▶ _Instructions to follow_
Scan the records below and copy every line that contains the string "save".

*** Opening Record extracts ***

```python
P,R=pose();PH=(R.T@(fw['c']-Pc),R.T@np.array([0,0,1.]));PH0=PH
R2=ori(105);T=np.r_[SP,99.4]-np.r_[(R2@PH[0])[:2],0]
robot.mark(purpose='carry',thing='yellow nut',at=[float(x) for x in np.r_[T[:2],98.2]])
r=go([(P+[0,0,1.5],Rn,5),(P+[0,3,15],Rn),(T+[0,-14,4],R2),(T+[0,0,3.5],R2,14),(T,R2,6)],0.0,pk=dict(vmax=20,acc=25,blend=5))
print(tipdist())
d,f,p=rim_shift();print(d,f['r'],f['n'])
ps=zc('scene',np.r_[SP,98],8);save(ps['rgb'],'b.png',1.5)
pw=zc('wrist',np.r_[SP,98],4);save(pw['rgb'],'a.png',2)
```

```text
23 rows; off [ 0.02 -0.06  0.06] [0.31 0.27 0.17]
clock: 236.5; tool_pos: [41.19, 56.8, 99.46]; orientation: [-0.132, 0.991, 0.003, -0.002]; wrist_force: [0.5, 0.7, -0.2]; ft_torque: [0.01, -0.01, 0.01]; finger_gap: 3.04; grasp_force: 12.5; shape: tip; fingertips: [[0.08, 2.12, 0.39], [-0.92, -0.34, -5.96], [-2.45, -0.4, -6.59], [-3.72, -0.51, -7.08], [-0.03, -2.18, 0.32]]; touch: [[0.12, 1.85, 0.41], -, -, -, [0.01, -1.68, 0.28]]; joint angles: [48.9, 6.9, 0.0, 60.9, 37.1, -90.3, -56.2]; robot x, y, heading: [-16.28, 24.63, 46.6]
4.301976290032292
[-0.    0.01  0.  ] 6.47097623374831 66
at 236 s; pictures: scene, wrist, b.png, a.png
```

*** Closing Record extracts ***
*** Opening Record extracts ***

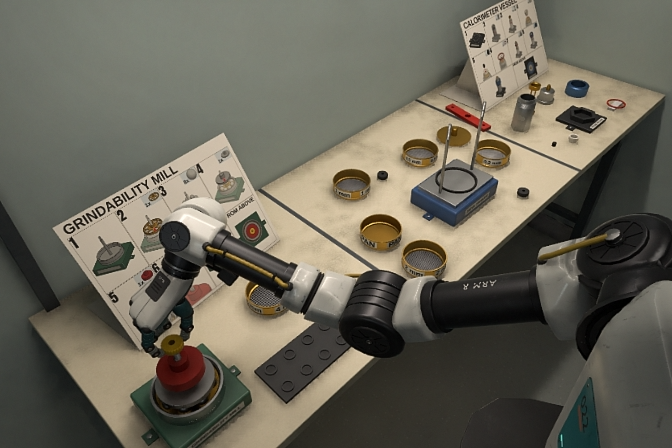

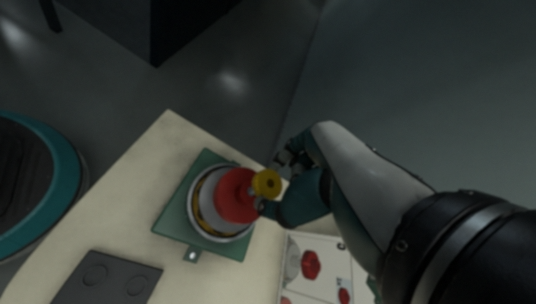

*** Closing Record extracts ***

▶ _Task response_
ps=zc('scene',np.r_[SP,98],8);save(ps['rgb'],'b.png',1.5)
pw=zc('wrist',np.r_[SP,98],4);save(pw['rgb'],'a.png',2)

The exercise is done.